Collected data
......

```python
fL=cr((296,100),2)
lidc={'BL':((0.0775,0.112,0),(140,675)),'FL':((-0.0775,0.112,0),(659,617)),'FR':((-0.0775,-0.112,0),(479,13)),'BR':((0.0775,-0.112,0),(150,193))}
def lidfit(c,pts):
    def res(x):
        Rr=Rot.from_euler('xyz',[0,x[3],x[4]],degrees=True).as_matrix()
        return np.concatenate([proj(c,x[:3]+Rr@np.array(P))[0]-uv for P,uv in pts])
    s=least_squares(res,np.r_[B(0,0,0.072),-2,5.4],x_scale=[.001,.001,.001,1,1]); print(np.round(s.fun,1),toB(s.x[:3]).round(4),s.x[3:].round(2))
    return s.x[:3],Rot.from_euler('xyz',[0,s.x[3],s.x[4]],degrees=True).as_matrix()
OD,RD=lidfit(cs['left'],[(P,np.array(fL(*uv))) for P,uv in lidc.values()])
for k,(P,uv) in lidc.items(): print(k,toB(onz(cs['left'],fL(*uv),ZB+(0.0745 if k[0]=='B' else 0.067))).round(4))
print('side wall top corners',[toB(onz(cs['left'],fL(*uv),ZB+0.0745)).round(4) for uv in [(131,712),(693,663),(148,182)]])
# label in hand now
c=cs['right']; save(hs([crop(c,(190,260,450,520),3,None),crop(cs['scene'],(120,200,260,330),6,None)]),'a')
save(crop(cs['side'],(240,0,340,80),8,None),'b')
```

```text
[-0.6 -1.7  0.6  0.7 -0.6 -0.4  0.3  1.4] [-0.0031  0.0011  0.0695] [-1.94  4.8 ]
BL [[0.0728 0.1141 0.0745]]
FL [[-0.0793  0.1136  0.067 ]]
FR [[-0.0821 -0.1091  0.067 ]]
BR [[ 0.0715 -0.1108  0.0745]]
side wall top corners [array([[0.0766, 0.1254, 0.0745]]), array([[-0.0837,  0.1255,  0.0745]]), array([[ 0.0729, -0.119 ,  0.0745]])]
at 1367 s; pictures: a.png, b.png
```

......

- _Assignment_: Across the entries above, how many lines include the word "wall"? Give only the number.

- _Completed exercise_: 2